You have confidence and you just know that you have made the right decision.
When you start to get the first customers in front of your camera you experience a great overwhelming feeling of satisfaction.

You just know that you have made the right decision to “go it alone” even though a lot of family and friends thought you were crazy to do so!
Happiness. You are doing well, so you pay off your credit card, your business is finally in the black, and you are happy. You have achieved your goal of creating a profitable business and who you have become is a different person from who you were just three short years earlier.

Disappointment. After a while busyness becomes a trickle of low paying customers and reality hits you. Your excitement has been replaced by disappointment and a lot of questions. Why did they not book? Did I get this wrong? Have I set my prices too high? Was I too optimistic in my expectations? How am I going to get more sales? Is this really for me?

Fear. You can reach a point where you think that business is not as black and white as you thought it was. You have one or two bad customer experiences and doubt fills you mind. You knew it wasn’t going to be easy, but because your photography was good, you felt that people would happily pay for it.
You begin to doubt that you are not “good enough” to have a business.
Some poor sales weeks may drag into months and when the sales stay flat, and your initial disappointment begins to turn into fear. Fear that you’re not covering your costs, fear that you’re going backwards not forwards, and fear that this photography business that you have created, is looking more like a death sentence rather than a ticket to wealth, happiness and freedom. You don’t realise it at first but this fear can be helpful, as this fear is important, and it may be a galvanising force to find an inner strength and belief. Many photographers give up right here, when success could be just around the corner.

Inner Strength. Suddenly something changes, in your mindset and you decide to face the facts. You decide to stop avoiding the truth of your bad situation and you decide to confront the mess you’re in. Instead of repeating the same marketing strategies you used previously, that are now not working you start to implement new strategies. You start putting yourself on the front line and you even start asking for help. You make a decision to learn everything that you can about strategic marketing and selling.

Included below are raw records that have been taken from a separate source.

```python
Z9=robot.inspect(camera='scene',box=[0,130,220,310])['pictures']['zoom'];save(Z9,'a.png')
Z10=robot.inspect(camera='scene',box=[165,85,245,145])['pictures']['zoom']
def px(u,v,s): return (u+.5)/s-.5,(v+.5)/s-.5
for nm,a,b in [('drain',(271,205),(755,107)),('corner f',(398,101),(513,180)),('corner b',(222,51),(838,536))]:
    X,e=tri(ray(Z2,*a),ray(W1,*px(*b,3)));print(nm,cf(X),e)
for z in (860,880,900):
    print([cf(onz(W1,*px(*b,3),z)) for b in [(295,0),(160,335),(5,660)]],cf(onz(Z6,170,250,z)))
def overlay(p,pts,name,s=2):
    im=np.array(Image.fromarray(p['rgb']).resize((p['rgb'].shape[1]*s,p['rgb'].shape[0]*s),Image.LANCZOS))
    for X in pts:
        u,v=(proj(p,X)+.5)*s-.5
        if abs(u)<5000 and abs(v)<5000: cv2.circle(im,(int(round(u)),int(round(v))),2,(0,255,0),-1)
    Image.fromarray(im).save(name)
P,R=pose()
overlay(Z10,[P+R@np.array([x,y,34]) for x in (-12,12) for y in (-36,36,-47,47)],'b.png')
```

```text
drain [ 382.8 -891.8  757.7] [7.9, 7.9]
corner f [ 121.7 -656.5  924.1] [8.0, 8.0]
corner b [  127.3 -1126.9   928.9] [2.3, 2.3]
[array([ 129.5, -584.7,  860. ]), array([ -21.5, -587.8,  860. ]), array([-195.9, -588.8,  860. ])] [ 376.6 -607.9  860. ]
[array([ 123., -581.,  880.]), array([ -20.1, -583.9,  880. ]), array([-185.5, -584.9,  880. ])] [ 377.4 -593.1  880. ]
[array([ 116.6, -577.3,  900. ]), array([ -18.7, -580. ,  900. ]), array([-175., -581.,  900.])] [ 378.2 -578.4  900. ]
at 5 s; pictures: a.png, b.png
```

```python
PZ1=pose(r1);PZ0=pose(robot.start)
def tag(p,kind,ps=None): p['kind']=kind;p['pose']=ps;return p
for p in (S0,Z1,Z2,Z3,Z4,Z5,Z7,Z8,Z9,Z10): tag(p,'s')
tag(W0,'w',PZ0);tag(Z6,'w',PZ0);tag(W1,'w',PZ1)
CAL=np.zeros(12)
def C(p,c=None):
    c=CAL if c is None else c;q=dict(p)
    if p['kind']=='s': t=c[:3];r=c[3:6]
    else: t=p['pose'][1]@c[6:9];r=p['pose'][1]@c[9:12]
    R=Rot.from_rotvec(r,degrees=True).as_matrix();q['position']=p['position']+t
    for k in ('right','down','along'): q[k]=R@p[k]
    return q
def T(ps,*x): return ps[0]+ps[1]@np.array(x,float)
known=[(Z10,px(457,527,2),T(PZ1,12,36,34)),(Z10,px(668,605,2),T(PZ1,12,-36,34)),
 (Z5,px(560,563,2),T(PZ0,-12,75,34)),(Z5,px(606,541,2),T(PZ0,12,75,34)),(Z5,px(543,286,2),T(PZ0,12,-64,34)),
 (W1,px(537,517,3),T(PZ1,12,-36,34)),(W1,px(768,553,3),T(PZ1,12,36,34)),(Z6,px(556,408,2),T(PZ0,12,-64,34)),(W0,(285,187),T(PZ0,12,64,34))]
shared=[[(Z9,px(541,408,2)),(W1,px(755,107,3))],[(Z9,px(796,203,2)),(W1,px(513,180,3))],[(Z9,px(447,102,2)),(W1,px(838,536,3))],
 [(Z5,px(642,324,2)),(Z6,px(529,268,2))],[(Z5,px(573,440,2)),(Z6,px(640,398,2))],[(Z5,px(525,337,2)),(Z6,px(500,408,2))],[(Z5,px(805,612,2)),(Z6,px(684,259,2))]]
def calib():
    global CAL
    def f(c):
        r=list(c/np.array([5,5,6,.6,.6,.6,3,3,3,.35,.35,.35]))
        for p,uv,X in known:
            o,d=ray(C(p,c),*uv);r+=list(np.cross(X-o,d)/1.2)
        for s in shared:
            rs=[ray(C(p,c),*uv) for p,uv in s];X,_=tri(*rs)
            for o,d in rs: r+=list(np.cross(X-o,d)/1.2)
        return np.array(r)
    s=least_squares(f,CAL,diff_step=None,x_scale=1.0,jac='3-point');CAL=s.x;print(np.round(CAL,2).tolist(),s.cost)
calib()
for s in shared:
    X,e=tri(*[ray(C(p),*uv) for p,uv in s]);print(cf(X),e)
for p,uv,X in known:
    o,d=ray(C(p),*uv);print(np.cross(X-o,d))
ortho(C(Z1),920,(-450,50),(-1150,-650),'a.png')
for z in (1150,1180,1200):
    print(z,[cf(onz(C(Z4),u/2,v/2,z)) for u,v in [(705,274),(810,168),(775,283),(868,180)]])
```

I am sure many of you reading this will be shaking your heads up and down and agreeing that you have been through some, if not all of the emotions above and more.
You understand that your photography business is not an event, but is a long journey.

So you may have come to a point in your journey that you are looking at finding a photography business coach to help you out of the situation that you are in, whether it is in helping you through a bad period, or simply that you want help to accelerate your business growth.

The question is how much should you pay for a photography business coach?

It is important that the coach that you select has been the owner of a successful photography business, and has “walked the walk.” This will give you the confidence to know that they know what the industry is all about, and what it takes to create and grow your business.

The fees of a photography business coach will usually relate to the amount of experience that the coach has, not only in running a business, but how many years they have been coaching.

Like any form of expertise prices vary, and photography business coaching can cost from $250 for a single one hour consultation to the more intense twelve month photography business coaching priced up to $12,000. Some coaches charge a monthly fee, while others will come to your studio for a couple of days and provide you with the solutions to your problems.

Many photographers are part time coaches, and are offering coaching services to make a little extra money as their business may not be going too well.

They may charge for a short time program and you can expect fees of around $3-$4,000 for this type of guidance.
Whatever coach you decide on, what you should be looking for is a return on your investment.

A good photography business coach will help, drive, and guide you in increase your turnover and maximise your profit.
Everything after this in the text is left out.